Auch hier stellt das Gutachten Nachholbedarf fest: Demnach kommt das Land hier auf einen im Vergleich zur Bundesebene unterdurchschnittlichen Wert (0,23 gegenüber 0,32 Prozent). Das will der baden-württembergische Wirtschaftsminister Nils Schmid (SPD) nicht auf sich sitzen lassen. Die Landesregierung habe beim Regierungsantritt 2011 erheblichen Nachholbedarf festgestellt, so ein Ministeriumssprecher.
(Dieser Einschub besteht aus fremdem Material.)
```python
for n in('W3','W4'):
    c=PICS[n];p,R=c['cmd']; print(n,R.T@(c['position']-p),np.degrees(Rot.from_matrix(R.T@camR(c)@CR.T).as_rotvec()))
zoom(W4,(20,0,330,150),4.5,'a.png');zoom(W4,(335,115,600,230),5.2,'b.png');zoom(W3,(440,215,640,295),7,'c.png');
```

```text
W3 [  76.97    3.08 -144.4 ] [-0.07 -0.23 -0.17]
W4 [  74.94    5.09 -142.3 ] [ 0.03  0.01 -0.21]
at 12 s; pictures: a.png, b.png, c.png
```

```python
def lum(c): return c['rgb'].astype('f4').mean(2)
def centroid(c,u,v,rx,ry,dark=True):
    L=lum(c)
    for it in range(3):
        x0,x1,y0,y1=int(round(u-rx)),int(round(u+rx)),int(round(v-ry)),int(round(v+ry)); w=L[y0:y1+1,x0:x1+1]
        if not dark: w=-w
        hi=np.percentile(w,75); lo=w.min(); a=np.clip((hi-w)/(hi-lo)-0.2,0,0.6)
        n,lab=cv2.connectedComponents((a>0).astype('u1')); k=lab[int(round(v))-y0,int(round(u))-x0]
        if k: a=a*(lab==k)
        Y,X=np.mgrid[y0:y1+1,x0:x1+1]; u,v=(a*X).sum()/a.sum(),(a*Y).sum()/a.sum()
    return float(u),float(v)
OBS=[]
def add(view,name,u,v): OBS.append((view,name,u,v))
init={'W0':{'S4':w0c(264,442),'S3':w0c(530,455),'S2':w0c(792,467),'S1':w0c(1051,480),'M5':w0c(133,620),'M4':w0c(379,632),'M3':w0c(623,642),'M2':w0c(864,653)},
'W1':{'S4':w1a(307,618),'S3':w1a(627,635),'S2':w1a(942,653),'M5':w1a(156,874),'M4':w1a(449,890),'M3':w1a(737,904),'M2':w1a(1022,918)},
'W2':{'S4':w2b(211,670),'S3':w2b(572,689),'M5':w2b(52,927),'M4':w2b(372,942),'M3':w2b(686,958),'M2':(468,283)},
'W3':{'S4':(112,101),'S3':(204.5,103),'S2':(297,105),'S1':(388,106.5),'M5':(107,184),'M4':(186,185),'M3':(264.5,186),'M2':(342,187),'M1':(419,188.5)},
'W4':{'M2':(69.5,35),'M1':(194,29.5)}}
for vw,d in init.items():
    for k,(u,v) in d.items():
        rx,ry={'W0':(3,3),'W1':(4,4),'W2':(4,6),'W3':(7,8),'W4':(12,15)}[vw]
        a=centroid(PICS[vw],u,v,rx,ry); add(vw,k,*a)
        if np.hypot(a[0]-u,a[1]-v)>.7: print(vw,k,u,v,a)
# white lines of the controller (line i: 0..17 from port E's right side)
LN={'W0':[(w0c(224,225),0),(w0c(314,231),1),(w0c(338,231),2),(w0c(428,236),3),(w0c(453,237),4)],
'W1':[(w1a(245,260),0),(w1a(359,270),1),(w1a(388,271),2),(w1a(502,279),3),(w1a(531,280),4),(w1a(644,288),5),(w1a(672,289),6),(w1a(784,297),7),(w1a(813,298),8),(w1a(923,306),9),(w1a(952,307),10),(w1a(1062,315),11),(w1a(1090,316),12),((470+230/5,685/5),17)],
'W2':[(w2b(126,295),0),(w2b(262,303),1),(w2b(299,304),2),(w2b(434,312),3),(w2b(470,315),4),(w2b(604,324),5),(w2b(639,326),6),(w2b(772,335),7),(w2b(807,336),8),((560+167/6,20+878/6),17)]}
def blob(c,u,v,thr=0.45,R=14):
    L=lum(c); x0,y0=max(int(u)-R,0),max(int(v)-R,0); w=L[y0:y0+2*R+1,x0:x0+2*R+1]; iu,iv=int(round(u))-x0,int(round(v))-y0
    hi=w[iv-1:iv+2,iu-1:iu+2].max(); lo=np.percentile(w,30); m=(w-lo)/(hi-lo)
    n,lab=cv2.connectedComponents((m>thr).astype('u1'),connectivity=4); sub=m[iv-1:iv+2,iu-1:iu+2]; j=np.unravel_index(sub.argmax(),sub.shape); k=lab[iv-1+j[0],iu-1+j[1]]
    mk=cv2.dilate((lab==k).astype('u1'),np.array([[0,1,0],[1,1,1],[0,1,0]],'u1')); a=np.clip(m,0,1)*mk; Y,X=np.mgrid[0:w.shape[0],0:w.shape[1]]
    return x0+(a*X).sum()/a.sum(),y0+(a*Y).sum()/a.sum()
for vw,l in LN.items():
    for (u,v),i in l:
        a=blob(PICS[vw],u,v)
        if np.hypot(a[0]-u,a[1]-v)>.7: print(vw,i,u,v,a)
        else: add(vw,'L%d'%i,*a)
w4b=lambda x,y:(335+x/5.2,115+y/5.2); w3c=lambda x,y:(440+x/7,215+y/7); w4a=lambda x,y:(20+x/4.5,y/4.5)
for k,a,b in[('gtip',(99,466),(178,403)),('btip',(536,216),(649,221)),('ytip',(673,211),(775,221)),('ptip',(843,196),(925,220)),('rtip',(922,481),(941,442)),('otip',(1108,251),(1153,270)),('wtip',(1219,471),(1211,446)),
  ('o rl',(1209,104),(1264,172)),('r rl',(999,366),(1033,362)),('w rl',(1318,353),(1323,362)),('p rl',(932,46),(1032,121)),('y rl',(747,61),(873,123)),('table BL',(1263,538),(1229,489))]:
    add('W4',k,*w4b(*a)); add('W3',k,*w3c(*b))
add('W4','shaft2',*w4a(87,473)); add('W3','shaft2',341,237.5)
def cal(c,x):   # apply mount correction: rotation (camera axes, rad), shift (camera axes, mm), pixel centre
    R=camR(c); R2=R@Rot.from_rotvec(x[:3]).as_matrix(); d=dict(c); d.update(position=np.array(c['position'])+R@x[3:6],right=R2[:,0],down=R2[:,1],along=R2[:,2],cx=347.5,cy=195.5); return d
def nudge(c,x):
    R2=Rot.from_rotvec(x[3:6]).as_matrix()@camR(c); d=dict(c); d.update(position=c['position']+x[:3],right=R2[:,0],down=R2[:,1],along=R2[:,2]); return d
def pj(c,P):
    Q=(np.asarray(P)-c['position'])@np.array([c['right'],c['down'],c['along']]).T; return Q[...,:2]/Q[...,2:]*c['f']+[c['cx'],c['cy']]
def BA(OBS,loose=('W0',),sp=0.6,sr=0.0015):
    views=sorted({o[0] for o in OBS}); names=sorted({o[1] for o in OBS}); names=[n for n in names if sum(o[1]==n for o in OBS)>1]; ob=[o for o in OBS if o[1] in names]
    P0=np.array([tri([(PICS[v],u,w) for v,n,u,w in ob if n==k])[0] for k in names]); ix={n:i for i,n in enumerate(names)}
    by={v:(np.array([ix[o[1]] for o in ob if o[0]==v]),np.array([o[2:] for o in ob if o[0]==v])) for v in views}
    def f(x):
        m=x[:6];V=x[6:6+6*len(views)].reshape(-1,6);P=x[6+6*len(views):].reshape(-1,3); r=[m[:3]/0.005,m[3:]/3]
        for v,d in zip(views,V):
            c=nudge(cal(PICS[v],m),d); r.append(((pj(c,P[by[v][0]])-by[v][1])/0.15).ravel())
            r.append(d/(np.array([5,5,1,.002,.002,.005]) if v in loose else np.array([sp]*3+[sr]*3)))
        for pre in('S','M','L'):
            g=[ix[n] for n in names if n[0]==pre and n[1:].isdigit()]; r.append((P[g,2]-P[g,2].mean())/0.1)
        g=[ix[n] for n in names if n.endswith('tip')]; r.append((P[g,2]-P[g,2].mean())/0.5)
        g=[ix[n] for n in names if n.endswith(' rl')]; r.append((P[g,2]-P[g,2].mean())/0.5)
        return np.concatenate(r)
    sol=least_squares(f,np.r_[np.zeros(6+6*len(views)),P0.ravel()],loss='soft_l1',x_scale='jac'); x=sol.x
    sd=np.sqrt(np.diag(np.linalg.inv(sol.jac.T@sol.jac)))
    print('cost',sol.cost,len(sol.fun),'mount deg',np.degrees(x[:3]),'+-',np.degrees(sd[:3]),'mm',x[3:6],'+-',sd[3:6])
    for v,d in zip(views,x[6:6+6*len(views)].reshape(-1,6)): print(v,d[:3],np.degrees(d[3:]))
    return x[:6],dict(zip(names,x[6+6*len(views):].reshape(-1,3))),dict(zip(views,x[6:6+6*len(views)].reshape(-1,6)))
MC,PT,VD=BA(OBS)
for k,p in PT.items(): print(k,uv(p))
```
In den vergangenen Jahren sei saniert und investiert worden. „Beispielsweise wurden zwischen 2011 und 2015 die Ausgaben des Landes für wirtschaftsnahe Forschung im Vergleich zum Zeitraum 2006 bis 2010 nahezu verdoppelt – sie liegen 2011 bis 2015 bei 354 Millionen Euro.“ Die Investitionen in die Kleinkindbetreuung beliefen sich bis 2014 auf 972 Millionen Euro. Und um den Sanierungsstau im staatlichen Hochbau und bei landeseigenen Gebäuden abzubauen, seien im Doppelhaushalt 2015/2016 160 Millionen Euro vorgesehen.